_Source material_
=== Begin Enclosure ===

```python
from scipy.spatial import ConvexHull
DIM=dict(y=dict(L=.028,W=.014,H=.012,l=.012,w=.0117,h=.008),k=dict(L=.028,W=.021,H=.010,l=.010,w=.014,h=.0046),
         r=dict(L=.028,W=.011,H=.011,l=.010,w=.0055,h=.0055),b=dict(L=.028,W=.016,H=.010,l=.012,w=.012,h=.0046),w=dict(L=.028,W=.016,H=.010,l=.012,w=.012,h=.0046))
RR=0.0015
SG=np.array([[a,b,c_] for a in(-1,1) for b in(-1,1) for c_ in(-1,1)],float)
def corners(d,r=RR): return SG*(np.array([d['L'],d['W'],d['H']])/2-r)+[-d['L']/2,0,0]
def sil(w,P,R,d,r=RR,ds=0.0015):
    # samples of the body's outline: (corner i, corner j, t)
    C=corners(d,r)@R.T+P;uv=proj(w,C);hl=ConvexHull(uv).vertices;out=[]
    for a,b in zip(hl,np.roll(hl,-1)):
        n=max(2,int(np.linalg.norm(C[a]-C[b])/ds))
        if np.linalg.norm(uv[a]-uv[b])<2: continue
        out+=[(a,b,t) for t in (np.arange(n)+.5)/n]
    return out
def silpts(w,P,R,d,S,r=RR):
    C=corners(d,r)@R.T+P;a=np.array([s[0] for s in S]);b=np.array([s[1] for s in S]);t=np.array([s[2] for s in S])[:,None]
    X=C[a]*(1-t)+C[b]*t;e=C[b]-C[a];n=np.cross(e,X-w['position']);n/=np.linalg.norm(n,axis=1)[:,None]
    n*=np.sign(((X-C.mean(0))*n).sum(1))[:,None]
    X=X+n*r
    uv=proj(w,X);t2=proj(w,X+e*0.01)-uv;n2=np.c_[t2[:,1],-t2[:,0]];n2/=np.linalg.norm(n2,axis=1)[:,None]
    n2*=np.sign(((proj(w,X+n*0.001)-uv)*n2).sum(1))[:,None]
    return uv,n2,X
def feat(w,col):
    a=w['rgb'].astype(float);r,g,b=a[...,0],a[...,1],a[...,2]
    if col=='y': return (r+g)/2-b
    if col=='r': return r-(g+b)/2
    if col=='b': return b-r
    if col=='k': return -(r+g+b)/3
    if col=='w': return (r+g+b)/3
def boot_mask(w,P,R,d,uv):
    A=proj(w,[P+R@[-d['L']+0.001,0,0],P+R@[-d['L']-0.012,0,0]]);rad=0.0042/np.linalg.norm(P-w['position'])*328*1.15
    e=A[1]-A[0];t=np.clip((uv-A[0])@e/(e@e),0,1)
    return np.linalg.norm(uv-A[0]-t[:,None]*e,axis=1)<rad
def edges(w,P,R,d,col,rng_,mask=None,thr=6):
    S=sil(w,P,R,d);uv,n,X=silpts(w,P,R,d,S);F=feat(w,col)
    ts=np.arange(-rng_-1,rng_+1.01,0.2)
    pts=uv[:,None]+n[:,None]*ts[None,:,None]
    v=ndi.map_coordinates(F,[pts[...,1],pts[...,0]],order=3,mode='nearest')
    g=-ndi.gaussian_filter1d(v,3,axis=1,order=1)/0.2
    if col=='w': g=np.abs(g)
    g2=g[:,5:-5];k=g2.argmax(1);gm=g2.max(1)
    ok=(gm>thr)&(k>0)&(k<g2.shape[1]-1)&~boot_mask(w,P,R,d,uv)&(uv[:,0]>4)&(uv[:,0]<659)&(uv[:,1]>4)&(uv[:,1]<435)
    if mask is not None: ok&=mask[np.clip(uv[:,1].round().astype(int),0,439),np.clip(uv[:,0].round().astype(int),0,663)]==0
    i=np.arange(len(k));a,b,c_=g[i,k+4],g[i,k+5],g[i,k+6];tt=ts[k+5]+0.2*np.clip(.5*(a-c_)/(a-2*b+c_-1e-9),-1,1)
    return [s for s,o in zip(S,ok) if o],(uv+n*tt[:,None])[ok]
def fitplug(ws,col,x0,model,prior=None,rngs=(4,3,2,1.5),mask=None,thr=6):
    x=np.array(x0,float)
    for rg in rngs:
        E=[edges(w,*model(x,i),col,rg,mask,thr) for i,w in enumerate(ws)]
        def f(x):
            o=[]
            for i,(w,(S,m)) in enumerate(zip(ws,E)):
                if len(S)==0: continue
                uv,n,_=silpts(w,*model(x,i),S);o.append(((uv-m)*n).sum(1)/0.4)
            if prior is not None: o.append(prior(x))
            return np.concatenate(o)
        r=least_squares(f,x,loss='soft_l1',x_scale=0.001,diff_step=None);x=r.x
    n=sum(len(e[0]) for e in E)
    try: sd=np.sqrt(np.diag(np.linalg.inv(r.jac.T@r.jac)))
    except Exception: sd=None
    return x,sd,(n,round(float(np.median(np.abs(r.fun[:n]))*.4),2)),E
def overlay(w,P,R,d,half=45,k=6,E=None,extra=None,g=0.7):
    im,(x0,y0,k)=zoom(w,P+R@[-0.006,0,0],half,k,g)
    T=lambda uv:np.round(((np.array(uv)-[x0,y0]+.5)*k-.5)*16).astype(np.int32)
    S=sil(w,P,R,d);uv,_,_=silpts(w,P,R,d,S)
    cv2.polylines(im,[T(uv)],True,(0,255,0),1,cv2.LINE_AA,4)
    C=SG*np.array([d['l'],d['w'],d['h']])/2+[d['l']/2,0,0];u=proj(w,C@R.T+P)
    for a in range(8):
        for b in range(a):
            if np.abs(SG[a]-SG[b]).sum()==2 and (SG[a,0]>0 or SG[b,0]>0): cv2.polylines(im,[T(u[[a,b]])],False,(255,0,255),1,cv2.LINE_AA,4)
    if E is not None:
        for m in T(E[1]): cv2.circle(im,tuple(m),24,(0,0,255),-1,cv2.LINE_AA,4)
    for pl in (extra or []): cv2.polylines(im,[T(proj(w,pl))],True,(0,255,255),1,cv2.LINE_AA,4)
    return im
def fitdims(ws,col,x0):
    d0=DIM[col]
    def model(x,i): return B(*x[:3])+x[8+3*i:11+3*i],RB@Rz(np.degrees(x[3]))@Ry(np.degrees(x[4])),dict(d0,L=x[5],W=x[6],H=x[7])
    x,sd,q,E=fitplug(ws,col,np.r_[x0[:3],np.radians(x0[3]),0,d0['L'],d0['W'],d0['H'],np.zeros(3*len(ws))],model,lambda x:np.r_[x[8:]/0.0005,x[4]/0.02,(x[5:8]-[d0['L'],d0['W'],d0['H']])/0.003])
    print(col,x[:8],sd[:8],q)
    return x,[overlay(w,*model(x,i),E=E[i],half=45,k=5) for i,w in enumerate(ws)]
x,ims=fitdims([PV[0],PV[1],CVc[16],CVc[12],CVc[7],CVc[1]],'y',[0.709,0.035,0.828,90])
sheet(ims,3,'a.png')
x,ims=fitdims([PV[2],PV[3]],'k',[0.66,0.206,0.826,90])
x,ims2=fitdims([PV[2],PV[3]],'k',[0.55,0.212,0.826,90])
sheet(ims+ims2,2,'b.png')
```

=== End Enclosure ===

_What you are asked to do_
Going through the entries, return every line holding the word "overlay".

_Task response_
def overlay(w,P,R,d,half=45,k=6,E=None,extra=None,g=0.7):
    return x,[overlay(w,*model(x,i),E=E[i],half=45,k=5) for i,w in enumerate(ws)]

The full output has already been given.